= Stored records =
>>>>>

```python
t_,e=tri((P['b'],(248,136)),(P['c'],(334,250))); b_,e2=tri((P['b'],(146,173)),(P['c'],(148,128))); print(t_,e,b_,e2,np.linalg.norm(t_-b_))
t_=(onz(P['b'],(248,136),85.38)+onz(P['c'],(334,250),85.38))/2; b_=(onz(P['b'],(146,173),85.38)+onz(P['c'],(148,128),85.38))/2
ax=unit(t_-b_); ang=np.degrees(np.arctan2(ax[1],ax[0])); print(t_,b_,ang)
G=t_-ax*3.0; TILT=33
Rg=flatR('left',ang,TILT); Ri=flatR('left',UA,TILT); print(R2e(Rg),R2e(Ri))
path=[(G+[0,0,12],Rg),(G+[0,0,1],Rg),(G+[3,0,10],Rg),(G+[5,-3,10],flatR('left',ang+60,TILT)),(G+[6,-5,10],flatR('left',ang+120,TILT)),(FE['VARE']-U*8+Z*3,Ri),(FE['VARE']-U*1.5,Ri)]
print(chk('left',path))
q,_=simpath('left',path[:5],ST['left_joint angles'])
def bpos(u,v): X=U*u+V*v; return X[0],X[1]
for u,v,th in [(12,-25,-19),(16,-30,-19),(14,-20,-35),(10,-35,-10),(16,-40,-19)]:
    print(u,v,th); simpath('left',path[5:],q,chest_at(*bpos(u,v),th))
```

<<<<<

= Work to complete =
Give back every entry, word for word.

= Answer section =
```python
t_,e=tri((P['b'],(248,136)),(P['c'],(334,250))); b_,e2=tri((P['b'],(146,173)),(P['c'],(148,128))); print(t_,e,b_,e2,np.linalg.norm(t_-b_))
t_=(onz(P['b'],(248,136),85.38)+onz(P['c'],(334,250),85.38))/2; b_=(onz(P['b'],(146,173),85.38)+onz(P['c'],(148,128),85.38))/2
ax=unit(t_-b_); ang=np.degrees(np.arctan2(ax[1],ax[0])); print(t_,b_,ang)
G=t_-ax*3.0; TILT=33
Rg=flatR('left',ang,TILT); Ri=flatR('left',UA,TILT); print(R2e(Rg),R2e(Ri))
path=[(G+[0,0,12],Rg),(G+[0,0,1],Rg),(G+[3,0,10],Rg),(G+[5,-3,10],flatR('left',ang+60,TILT)),(G+[6,-5,10],flatR('left',ang+120,TILT)),(FE['VARE']-U*8+Z*3,Ri),(FE['VARE']-U*1.5,Ri)]
print(chk('left',path))
q,_=simpath('left',path[:5],ST['left_joint angles'])
def bpos(u,v): X=U*u+V*v; return X[0],X[1]
for u,v,th in [(12,-25,-19),(16,-30,-19),(14,-20,-35),(10,-35,-10),(16,-40,-19)]:
    print(u,v,th); simpath('left',path[5:],q,chest_at(*bpos(u,v),th))
```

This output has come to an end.